Melih Aşık

Melih Aşık

m.asik@milliyet.com.tr

Tüm Yazıları
Haberin Devamı

Sandıktan “Evet” çıkması sürpriz olmadı. Sezinlediğimiz sonuç buydu... Ancak “Evet”lerin yüzde 55’in üzerinde çıkması sürpriz sayılabilir. Bizce bu sonuca etki yapan sebepler:
- İktidarın “Evet” yönünde devlet imkânları dahil bütün güçlerini seferber etmesi...
- Toplumu etkileyecek kişi ve kuruluşlar üzerinde baskı kurulması.
- Medyanın ağırlıklı olarak “Evet” yönünde çalışması...
- İş dünyasının “bitaraf olan bertaraf olur” tehdidiyle tek taraflı oy açıklamaya mecbur bırakılması...
- AKP’nin propagandaya büyük fonlar ayırması... Dağa taşa evet yazılması... Cadde ve meydanlarda bir tek olsun “Hayır” afişine rastlanmaması...
- AKP’nin başarılı PR yürütmesi, ünlü isimleri evet yönünde harekete geçirmesi. Hayır demeye kalkışanların takibe hatta baskı altına alınması...
- Sokağa çıkıp hayır propagandası yapan gençlerin ve kadınların dövülmesi, itilip kakılması... Güvenlik güçlerinin seyretmesi...
- Gazetelere günlerce verilen, her biri yaklaşık 40 bin lira tutarındaki tam sayfa ilanlar... İftar yemeklerinin bile ‘Evet’ propagandası için vesile yapılması...
Bütün bunlara ek olarak AKP sözcülerinin anayasa değişikliklerini halka kendileri yönünden iyi anlattıkları da eklenebilir.
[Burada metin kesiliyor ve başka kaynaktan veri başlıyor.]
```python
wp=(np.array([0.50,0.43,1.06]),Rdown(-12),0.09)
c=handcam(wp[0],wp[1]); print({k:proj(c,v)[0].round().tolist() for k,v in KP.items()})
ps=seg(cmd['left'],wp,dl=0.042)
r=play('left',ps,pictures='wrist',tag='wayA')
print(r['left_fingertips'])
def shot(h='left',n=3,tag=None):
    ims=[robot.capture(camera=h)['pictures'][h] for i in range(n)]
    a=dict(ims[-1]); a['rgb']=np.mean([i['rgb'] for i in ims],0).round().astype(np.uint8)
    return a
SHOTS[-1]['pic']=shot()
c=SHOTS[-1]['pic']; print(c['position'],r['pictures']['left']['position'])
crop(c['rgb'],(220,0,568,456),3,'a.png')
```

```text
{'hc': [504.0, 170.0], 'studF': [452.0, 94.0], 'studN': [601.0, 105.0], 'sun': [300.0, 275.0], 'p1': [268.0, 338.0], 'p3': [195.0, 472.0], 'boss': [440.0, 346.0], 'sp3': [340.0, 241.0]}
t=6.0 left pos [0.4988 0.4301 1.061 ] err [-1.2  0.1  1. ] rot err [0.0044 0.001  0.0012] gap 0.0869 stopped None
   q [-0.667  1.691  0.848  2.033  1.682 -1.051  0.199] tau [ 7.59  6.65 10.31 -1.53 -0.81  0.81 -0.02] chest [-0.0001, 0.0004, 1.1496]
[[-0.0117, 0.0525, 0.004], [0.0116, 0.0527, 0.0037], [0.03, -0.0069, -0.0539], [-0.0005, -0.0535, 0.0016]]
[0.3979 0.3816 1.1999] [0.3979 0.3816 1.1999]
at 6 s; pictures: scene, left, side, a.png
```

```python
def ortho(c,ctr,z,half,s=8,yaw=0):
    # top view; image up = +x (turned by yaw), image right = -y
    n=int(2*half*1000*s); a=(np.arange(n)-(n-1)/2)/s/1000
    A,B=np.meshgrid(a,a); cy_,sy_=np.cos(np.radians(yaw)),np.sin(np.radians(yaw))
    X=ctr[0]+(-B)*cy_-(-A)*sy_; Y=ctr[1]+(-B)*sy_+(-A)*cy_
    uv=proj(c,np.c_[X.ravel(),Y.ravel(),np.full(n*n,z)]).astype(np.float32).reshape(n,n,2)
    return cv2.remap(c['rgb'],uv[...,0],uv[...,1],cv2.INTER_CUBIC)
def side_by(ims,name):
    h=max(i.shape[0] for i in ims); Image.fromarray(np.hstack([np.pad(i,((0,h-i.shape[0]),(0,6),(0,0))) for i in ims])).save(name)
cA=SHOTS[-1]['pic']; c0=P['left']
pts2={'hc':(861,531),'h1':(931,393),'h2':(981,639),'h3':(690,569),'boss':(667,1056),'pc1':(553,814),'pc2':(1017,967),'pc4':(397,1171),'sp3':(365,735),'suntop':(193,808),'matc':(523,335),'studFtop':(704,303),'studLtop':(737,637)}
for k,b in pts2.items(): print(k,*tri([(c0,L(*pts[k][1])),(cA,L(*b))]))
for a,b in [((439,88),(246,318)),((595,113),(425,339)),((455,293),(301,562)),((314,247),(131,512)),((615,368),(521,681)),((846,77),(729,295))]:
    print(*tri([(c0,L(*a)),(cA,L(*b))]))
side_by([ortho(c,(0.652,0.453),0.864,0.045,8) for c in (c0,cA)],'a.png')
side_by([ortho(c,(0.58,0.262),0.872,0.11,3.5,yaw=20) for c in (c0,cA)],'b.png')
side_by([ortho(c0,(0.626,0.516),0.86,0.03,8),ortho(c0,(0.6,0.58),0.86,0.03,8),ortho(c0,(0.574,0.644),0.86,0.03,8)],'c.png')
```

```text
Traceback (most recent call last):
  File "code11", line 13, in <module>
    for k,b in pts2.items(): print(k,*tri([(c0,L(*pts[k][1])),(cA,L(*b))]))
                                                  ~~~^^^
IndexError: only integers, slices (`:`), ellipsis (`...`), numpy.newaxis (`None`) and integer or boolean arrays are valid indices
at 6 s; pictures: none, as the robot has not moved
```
Tayyip Erdoğan gündeme hâkim olmayı başardı. Anti demokrat maddeler demokrasi kılıfına iyi uyduruldu. 12 Eylül’ün darbe motifi AKP lehinde iyi kullanıldı.
* * *
AKP’nin kendi tez ve davasını iyi savunmasına karşılık CHP ve diğerleri önemli hatalar yaptılar... Neydi onlar?
- CHP, anayasa değişikliklerinin halka getireceği olumsuzlukları anlatacağı yerde süreci bir seçim kampanyasına dönüştürdü.
- Genel Başkan Kılıçdaroğlu kampanyada havuzlu villa ve benzeri polemiklere çok fazla vakit ayırdı. Gereksiz birtakım seçim vaatlerine yöneldi. Türban ve genel af konularındaki vaatleri, kendini köşeye sıkıştırmaktan başka fayda sağlamadı.
- CHP’de Kılıçdaroğlu dışında konuşan ağız sayısı çok sınırlı kaldı... Baykalcıların kampanyaya sokulmaması güç eksiltti.
- CHP referandum için kesenin ağzını açmadı. Cimri davrandı.
- Referandum kampanyası sırasında alttan alta parti içi çekişme sürdü. Kılıçdaroğlu bütün enerjisini kampanyaya vermişken birtakım kişiler perde gerisinde Hakkı Suha Okay’ı öne itmenin çalışmaları içindeydi.
- Kılıçdaroğlu’nun oy kullanamaması başlı başına skandaldı. CHP’de parti mekanizmasının çalışmadığının göstergesi oldu.
- MHP etkili olamadı...
- Sivil toplum örgütleri ortalarda fazla görünmedi.
- Medya tek yanlıydı.. Mesela... İstanbul Baro Başkanı Muammer Aydın, anayasa profesörü Erdoğan Teziç, AİHM yargıcı Rıza Türmen ve Yarsav Başkanı Emine Ülker Tarhan’ı dün aynı anda bir kanalda birlikte gördük. Anayasa değişikliğini en iyi savunacak bu isimler referandum sürecinde ekranlarda neden yoktular? Çünkü iktidarın hoşlanmadığı isimlere hemen tüm kanallar ambargo uyguladılar. Tartışmalar belli kişiler arasında geçti.
Sonuç... 120 günlük maratonu, iktidar imkânları, para gücü ve medyayı da arkasına alan AKP becerisi ve Erdoğan enerjisi kazandı. Halkın yüzde 80’inin okumadığını söylediği anayasa değişiklikleri yüzde 58 oyla kabul edildi. Hayırlı olsun...
Not: Bu satırları bitirirken Londra’dan Haldun Ertem arıyor.. Ağabey burada seçim sonuçları falan bir gün sonra öğlene doğru belli olur, orada 2 saatte nasıl belli oluyor diye meraklı meraklı soruyor... Anlaşılan İngilizler bu konuda hayli geri kalmış!